Another method often used for installing tensiometers with equally good results is to bore the hole with a soil auger (1 1/4 inches) to the desired depth. Next make a slurry in the bottom of the hole with screened soil, place the tensiometer and backfill with screened soil, tamping the soil firmly around the tube with a 1/2-inch dowel.
The tensiometer may need occasional refilling with water. The best time to add water is after an irrigation when the vacuum is low. After refilling, the vacuum pump may be used to remove air bubbles.
The following general guidelines to interpreting gauge readings may be used under most conditions:
Readings 0-5 - This range indicates a nearly saturated soil and often occurs for one or two days following a rain or irrigation. Plant roots may suffer from lack of oxygen if readings in this range persist.
Readings 5-20 - This range indicates field capacity. Discontinue irrigation in this range to prevent waste of water by percolation and also to prevent leaching of nutrients below the root zone.

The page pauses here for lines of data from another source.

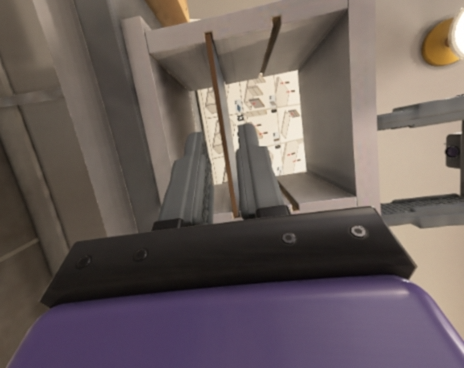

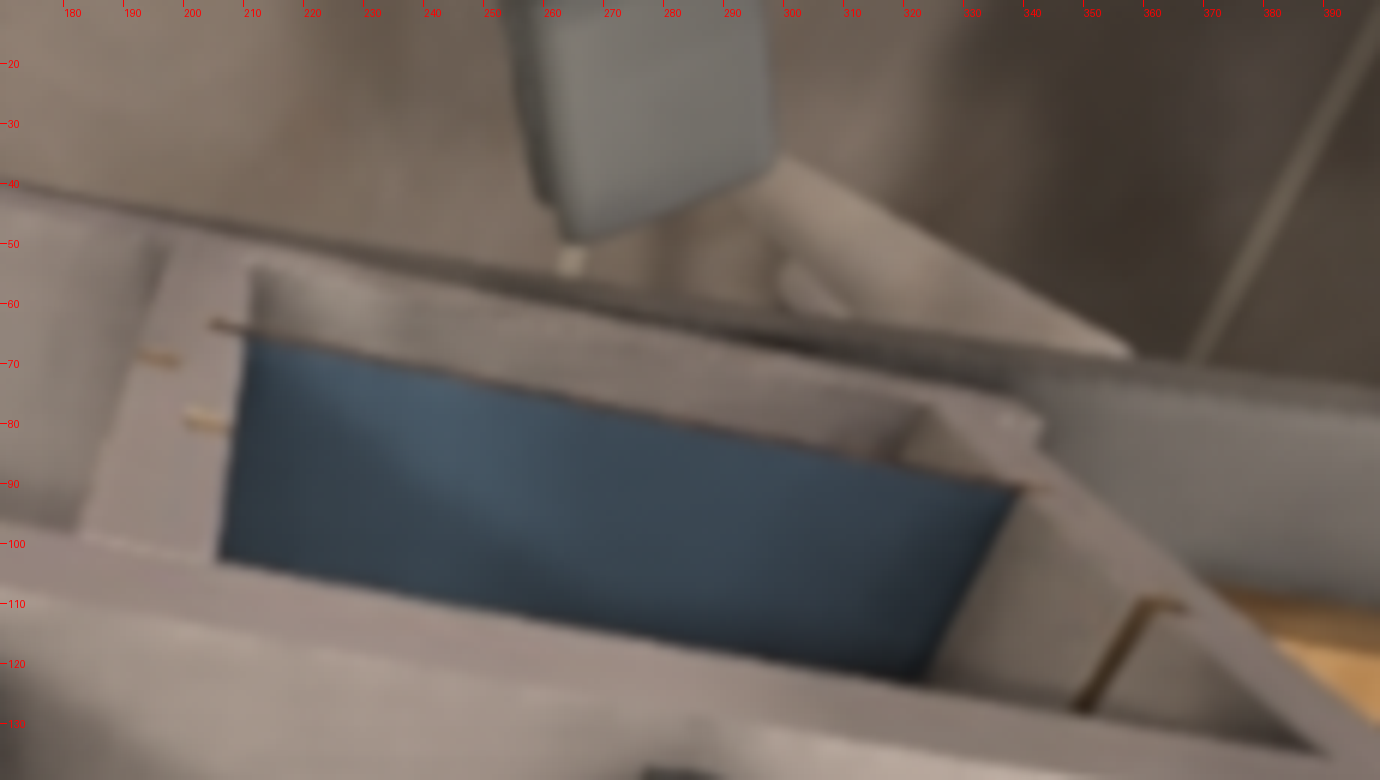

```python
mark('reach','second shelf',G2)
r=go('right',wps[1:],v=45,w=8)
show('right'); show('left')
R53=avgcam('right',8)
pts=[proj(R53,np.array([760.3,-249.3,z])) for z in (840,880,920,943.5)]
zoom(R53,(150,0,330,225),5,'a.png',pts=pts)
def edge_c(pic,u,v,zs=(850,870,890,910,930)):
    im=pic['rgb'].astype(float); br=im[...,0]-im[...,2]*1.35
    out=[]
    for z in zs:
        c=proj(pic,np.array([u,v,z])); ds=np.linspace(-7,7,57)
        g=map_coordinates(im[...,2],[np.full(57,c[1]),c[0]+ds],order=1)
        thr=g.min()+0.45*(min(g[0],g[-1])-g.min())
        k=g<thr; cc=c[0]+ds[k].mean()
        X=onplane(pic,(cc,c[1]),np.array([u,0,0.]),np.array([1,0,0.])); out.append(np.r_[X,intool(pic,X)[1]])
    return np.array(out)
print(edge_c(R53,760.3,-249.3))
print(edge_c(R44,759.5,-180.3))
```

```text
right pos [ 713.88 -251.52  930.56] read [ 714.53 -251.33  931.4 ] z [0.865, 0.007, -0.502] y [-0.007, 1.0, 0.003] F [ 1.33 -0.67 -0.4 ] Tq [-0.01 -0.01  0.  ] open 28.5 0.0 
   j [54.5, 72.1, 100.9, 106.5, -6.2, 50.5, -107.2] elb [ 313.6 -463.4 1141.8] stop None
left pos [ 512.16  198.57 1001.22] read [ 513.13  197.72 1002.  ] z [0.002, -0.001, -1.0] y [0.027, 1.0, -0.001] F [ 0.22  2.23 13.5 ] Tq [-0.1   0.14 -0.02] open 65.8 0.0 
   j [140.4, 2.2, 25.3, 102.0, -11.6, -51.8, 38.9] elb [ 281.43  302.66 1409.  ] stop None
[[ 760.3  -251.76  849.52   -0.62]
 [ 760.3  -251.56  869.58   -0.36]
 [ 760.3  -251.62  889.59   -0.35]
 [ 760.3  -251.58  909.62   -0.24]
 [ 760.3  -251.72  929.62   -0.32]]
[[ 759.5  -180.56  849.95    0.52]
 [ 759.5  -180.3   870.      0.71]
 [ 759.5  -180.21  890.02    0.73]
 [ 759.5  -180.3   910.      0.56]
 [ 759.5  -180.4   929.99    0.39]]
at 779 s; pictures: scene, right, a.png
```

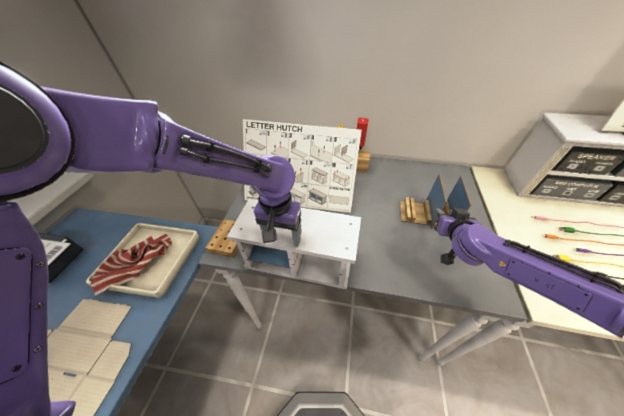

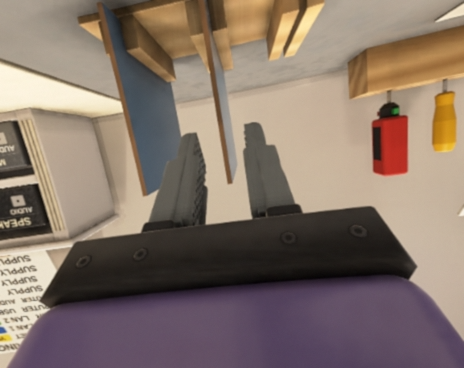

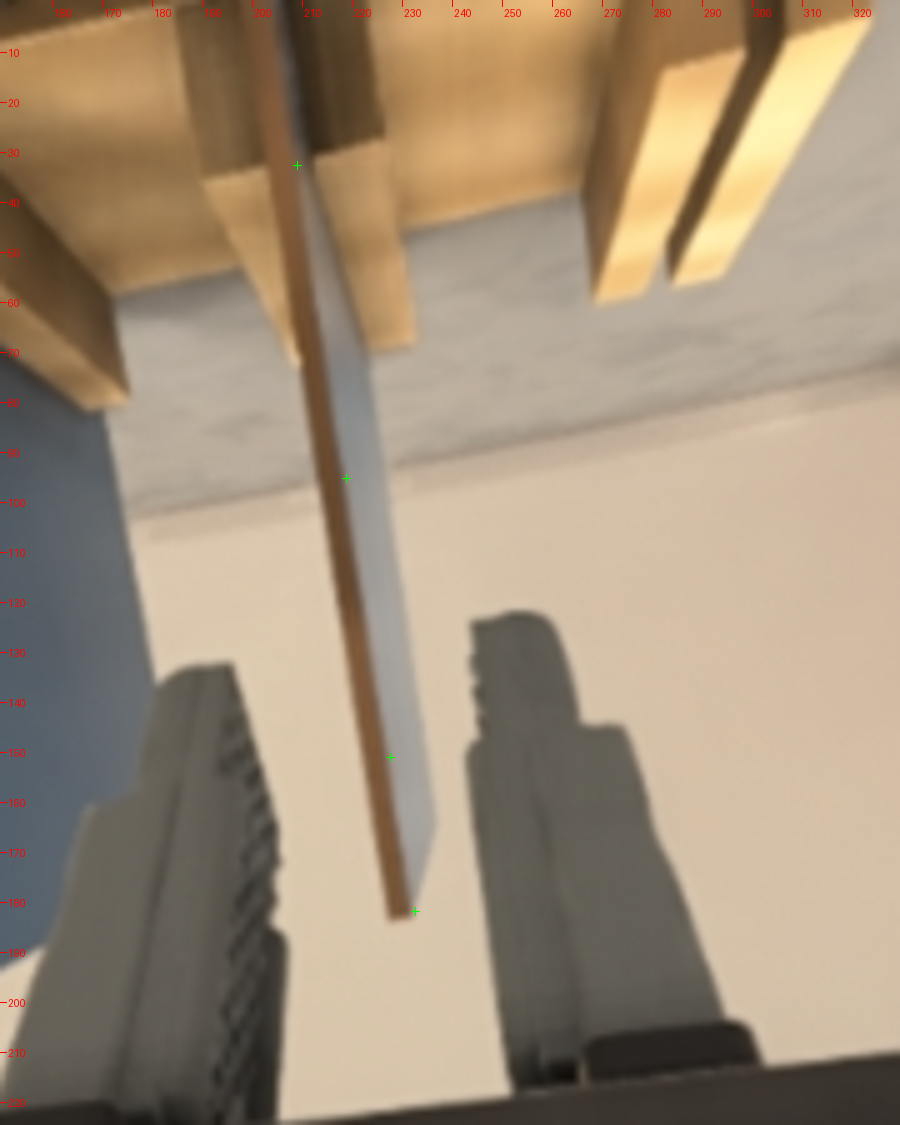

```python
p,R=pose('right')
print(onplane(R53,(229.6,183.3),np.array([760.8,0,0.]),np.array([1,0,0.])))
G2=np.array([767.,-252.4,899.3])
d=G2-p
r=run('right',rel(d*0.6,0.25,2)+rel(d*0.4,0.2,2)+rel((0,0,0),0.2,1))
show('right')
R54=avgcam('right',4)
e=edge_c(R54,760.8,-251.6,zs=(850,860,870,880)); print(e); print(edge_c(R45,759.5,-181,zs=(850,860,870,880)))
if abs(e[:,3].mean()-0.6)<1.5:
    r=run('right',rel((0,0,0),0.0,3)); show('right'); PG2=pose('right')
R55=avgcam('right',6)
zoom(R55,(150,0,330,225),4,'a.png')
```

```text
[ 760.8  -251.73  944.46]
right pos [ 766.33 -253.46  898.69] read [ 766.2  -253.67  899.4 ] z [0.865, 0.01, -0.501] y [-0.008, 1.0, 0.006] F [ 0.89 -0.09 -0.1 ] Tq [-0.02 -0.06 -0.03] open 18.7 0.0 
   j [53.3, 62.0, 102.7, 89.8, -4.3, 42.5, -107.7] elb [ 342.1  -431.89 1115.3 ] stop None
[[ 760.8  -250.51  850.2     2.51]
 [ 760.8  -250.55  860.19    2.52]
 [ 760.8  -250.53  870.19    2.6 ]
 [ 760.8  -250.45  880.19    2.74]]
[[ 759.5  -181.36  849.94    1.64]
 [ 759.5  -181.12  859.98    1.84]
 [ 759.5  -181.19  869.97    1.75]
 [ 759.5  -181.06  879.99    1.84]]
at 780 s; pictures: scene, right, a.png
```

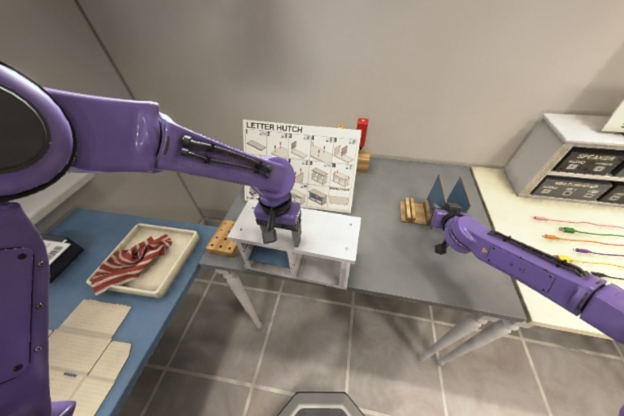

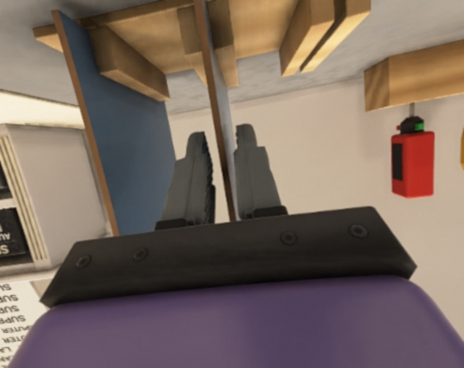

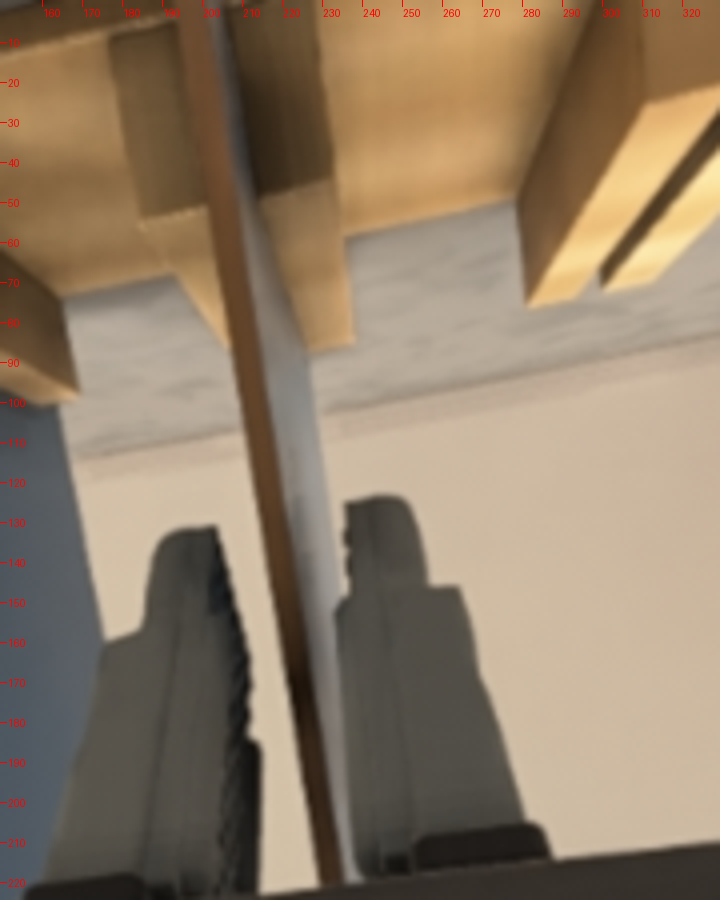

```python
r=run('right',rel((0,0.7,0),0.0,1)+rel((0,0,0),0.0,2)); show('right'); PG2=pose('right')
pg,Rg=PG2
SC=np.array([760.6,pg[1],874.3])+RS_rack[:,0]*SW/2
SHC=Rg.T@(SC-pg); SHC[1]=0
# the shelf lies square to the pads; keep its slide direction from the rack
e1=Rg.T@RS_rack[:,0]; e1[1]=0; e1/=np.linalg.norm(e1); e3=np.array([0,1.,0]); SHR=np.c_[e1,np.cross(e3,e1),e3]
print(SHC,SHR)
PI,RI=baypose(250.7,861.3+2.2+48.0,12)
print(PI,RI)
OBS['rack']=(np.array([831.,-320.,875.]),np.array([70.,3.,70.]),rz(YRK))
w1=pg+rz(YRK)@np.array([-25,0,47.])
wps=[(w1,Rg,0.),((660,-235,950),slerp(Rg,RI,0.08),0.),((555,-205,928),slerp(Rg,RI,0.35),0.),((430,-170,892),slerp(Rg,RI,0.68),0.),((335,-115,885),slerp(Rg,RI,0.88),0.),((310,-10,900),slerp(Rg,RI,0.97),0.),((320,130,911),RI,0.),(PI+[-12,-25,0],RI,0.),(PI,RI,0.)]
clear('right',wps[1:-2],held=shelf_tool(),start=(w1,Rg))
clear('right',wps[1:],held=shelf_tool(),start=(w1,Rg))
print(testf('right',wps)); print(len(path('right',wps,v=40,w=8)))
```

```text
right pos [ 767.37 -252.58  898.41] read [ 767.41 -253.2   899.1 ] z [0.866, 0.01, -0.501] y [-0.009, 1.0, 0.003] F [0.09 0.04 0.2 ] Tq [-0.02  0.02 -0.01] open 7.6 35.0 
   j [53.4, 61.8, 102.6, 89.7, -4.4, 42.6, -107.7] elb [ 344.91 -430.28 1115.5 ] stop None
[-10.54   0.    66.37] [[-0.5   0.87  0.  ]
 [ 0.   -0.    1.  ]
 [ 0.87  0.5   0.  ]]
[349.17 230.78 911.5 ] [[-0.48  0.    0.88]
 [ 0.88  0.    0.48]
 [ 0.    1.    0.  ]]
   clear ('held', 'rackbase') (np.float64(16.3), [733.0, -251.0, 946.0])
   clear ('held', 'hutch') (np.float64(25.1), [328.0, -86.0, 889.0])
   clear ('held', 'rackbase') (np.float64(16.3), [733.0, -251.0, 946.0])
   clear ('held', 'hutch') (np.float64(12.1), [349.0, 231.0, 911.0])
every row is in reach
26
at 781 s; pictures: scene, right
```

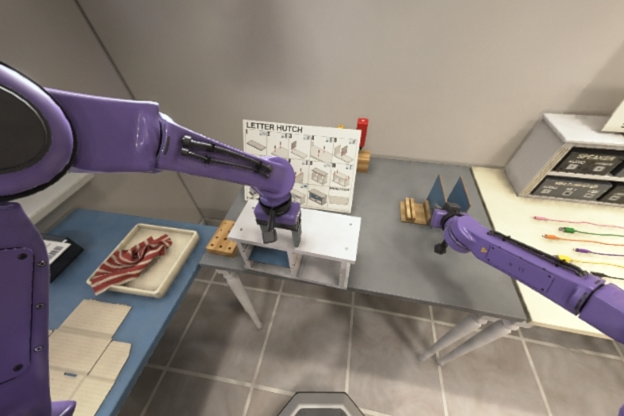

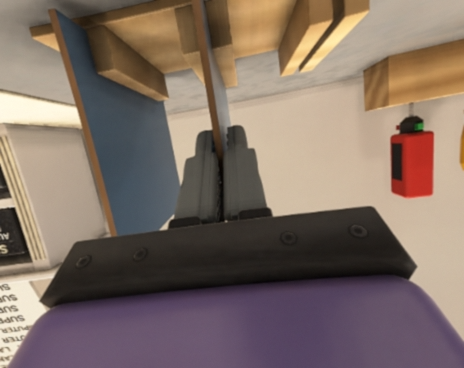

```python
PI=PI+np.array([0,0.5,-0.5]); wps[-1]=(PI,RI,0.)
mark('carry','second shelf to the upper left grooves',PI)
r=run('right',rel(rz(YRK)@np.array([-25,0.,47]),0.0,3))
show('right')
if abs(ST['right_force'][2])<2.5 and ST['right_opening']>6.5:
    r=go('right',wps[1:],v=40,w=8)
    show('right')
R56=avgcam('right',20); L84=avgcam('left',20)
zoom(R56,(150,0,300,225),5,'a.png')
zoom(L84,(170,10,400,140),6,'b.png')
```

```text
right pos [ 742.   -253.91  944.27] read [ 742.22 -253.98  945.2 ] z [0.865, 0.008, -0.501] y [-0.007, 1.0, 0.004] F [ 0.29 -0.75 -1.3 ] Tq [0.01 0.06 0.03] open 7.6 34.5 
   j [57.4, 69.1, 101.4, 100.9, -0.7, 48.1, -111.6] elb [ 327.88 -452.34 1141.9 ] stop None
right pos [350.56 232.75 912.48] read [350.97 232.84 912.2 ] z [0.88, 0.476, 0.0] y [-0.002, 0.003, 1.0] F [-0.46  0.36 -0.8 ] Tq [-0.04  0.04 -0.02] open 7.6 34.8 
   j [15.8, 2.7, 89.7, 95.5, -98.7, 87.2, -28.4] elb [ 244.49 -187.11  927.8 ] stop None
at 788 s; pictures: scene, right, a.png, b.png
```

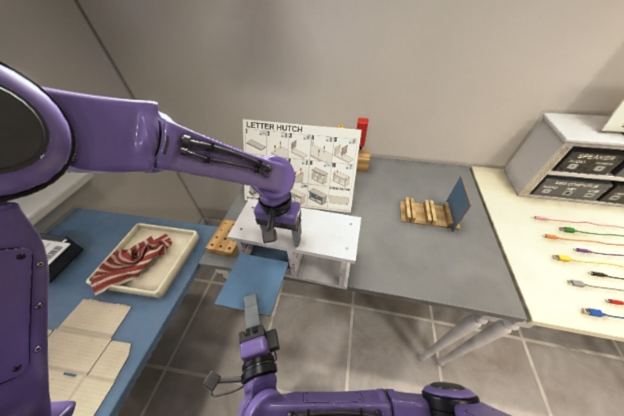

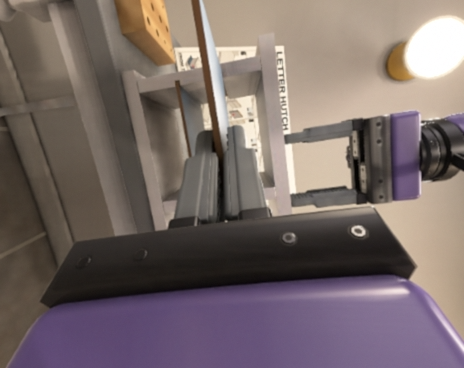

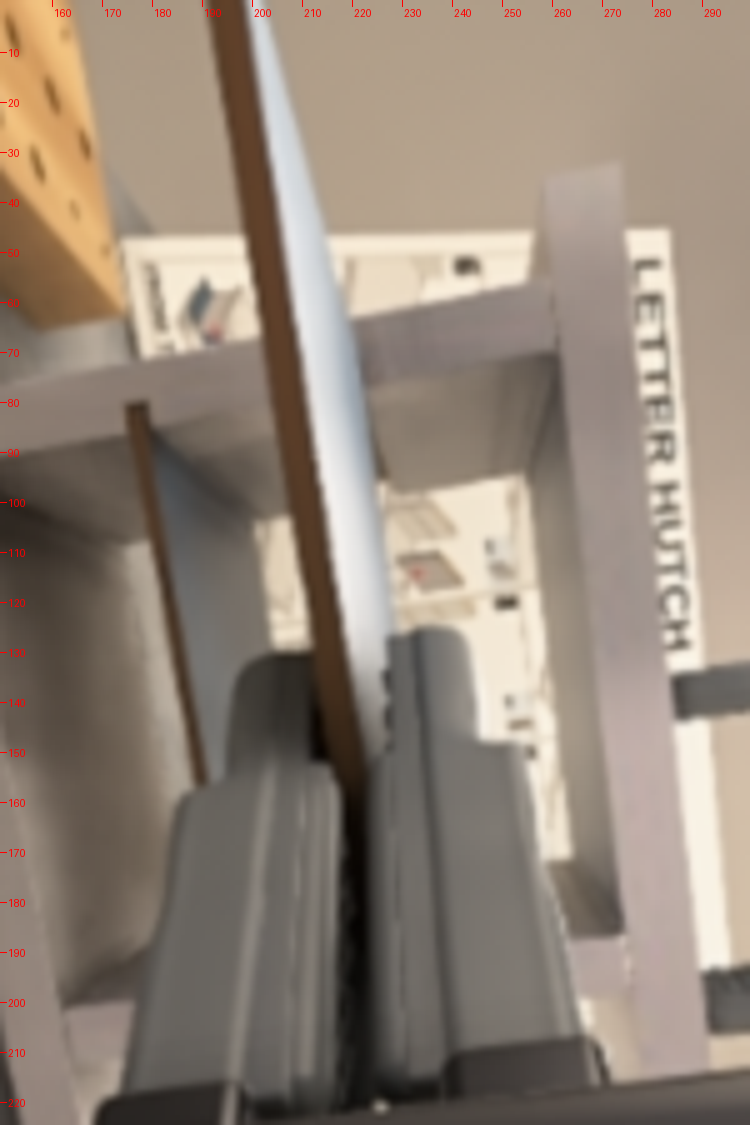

Readings 20-60 - This is the usual range for starting irrigation. Most field plants having root systems 18 inches deep or more will not suffer until readings reach the 40 to 50 range. Starting irrigations in this range insure maintaining readily available soil water at all times. It also provides a safety factor to compensate for practical problems such as delayed irrigation, or inability to obtain uniform distribution of water to all portions of the field.
Readings 70 and Higher - This is the stress range for most soils and crops. Deeper rooted crops in medium textured soils may not show signs of stress before readings reach 70. A reading of 70 does not necessarily indicate that all available water is used up, but that readily available water is below that required for maximum growth. For readings above 70, tensiometers are likely to break tension (The vacuum is destroyed.) especially in coarser textured soils.
For irrigation systems that require several days to cover a given field (such as a center pivot), it will be necessary to anticipate how high the tension will go before the system reaches a given location in the field. In these cases it will be necessary to start the irrigation system at lower tensiometer readings so that some sections of the field do not get too dry before the system gets there. For instance, it is not unusual to start a center pivot at tensiometer readings of 15 or 20. This is especially true in the sandier soils which have a relatively low water holding capacity.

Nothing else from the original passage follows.